The four outputs are not forced into fixed width-by-height frames or cropped. Each keeps the source aspect ratio and is reduced only when its long edge exceeds that output's limit. DrowPack does not arbitrarily enlarge a source that is already smaller than the limit.
The actual specifications of all four files
When you click the ZIP button, DrowPack performs the following four operations independently, using the current preview canvas as the source. All four outputs are JPG files, but their long-edge dimensions, quality adjustments, and watermark settings differ according to purpose.
| Filename in the ZIP | Maximum long edge | Quality calculation | Watermark | Recommended use |
|---|---|---|---|---|
artwork_social.jpg | 1600px | Slider value, maximum 98 | None | General social posts and quick sharing |
artwork_portfolio.jpg | 2200px | Slider +2, maximum 99 | None | Portfolio display with finer detail |
artwork_sample_watermark.jpg | 1600px | Slider −4, minimum 82 | DrowPack SAMPLE | Commission and work-sample previews |
artwork_thumbnail.jpg | 600px | Slider −6, minimum 80 | None | Lists, cards, and small previews |
For example, with the default quality of 94, the values sent to the browser's JPG encoder are 0.94 for social, 0.96 for portfolio, 0.90 for sample, and 0.88 for thumbnail. This does not mean a file will be an exact number of megabytes. The final size varies with color variation, noise, transparent-background compositing, and the browser's encoder.
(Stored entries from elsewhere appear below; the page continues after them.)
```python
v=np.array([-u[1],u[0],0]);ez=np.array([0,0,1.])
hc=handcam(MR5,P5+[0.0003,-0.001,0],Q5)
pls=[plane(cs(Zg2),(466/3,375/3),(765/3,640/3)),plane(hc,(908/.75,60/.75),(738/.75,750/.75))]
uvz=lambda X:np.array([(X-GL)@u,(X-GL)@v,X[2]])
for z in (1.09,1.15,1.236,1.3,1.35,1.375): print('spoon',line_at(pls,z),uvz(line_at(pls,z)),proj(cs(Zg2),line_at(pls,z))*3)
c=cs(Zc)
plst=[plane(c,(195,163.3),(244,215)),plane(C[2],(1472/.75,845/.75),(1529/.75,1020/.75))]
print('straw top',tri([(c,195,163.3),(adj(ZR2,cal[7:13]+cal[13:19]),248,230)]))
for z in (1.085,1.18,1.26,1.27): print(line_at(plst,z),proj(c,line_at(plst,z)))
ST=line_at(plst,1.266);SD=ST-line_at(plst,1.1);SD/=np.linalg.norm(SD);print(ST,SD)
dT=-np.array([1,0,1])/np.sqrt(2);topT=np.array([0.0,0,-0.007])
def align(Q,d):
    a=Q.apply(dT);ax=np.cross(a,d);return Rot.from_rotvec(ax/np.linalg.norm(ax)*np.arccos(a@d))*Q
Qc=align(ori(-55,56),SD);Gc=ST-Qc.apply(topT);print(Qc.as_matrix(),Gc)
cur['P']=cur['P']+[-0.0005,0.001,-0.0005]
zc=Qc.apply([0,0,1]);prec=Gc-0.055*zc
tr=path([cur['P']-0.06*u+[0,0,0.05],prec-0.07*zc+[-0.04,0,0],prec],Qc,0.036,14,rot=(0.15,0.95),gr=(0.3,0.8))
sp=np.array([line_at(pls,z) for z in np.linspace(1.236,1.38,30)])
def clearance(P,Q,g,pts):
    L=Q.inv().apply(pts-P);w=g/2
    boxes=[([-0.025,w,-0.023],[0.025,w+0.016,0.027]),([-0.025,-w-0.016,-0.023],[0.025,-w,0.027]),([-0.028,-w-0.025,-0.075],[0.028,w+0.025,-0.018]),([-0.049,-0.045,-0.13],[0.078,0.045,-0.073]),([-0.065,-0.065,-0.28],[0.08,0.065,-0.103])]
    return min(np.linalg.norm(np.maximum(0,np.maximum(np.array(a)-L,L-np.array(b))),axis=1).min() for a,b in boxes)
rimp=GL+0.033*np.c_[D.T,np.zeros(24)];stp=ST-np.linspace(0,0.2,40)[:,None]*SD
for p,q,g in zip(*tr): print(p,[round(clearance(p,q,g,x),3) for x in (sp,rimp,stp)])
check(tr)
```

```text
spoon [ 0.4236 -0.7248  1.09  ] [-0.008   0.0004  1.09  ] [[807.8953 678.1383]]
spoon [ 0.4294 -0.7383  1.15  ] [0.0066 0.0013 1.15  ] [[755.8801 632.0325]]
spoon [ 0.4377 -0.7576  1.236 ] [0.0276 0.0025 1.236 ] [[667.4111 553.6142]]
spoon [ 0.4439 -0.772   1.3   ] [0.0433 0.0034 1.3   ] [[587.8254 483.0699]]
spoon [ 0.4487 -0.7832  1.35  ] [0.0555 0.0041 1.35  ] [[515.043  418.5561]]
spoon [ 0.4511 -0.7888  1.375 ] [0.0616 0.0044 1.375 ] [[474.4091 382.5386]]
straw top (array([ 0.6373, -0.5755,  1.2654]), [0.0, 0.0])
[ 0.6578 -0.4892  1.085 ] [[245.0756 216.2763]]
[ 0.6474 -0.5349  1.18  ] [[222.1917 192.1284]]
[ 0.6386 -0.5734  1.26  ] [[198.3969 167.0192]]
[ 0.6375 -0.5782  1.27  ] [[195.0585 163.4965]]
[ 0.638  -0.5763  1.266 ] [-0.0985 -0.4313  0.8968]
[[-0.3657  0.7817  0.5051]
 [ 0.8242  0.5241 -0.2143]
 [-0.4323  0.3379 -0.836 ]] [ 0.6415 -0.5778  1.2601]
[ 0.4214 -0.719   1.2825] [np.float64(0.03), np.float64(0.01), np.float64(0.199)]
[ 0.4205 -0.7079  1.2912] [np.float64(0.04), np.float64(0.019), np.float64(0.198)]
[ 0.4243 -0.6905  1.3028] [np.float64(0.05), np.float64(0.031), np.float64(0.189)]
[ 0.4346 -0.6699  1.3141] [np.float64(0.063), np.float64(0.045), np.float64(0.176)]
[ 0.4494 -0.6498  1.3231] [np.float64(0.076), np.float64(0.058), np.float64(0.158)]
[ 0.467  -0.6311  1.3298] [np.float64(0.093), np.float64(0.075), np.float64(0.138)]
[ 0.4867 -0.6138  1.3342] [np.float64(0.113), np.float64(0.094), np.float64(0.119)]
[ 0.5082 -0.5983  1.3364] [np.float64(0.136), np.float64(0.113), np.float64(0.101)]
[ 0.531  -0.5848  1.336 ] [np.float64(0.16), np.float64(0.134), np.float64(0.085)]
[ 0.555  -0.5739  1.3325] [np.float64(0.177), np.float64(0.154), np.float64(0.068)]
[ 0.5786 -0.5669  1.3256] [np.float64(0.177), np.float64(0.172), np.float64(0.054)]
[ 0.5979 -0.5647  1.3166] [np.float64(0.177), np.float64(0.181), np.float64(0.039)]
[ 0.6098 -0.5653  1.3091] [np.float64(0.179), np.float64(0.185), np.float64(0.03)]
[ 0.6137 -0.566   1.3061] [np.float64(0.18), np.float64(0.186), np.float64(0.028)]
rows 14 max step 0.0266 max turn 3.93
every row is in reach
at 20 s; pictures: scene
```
Why resizing is based on the long edge
Forcing portrait and landscape art into one fixed resolution can distort or crop one direction. DrowPack calculates the scale from whichever dimension of the current canvas is longer.
- It reads the current canvas dimensions. If you have applied a resize, the modified canvas becomes the source.
- It finds the longer of the width and height. When that value is less than or equal to the output limit, the current size is preserved.
- It calculates a scale only when the limit is exceeded. The same ratio is applied to width and height, preserving the aspect ratio.
- It draws according to the high-quality resampling option. For a large reduction, progressive downscaling through intermediate sizes can reduce edge loss.
The package does not reread the originally uploaded file. It starts from the canvas currently shown in the preview. If you have applied AI editing or a manual resize, that result is also reflected in all four JPG files.
A practical way to choose the quality slider
Raising JPG quality to 100 makes files larger, but it does not make every image visibly better. Flat colors and thick lines are relatively stable under stronger compression, while small type, fine lines, and textured art may show blocks or ringing first.
| Source characteristics | Suggested starting value | What to inspect | How to adjust |
|---|---|---|---|
| Thick lines, simple color fields | 88–92 | Artifacts around outlines | Lower it to save space if the result stays clean |
| General illustration | 92–95 | Eyes, hair, and small decorations | Raise by 1–2 when details break down |
| Poster with text | 94–97 | Small letter strokes and high-contrast edges | Compare a PNG export if type looks soft |
| Photography and gradients | 90–94 | Smooth changes such as skies and skin | Raise gradually if banding appears |
The quality value is an encoder input, not an absolute score. Make the final choice by viewing the output at its real use size. For a 600px thumbnail in particular, a readable silhouette and strong contrast in a list matter more than how it looks when enlarged.
Five steps before creating the package
- Confirm the rights and the final artwork. Select only an image you created or have permission to use.
- Preview any transparent background. JPG cannot preserve transparency, so check that the final background color is intentional.
- Check the canvas dimensions. For an excessively large source, use aspect-ratio-preserving resize to set a practical working size first.
- Choose quality and create the ZIP. Start with the default, then compare one or two representative small details.
- Open each of the four files in the ZIP. Check its name, pixel dimensions, sample watermark, and thumbnail readability.
Post-download review checklist
- Do all four files have the same aspect ratio as the source?
- Was the portfolio file left at its source size instead of being enlarged unnecessarily?
- Is the sample watermark visible without completely covering the artwork's focal point?
- Is the subject immediately readable when the thumbnail is viewed at 100%?
- Are JPG artifacts around thin lines and small type within an acceptable range?
- Have you removed any private layers, personal information, or signature that should not be published?
A platform's recommended resolution can change. DrowPack's four outputs are general-purpose presets designed to reduce repetitive exports. If your destination requires specific pixel dimensions, follow that destination's specification first.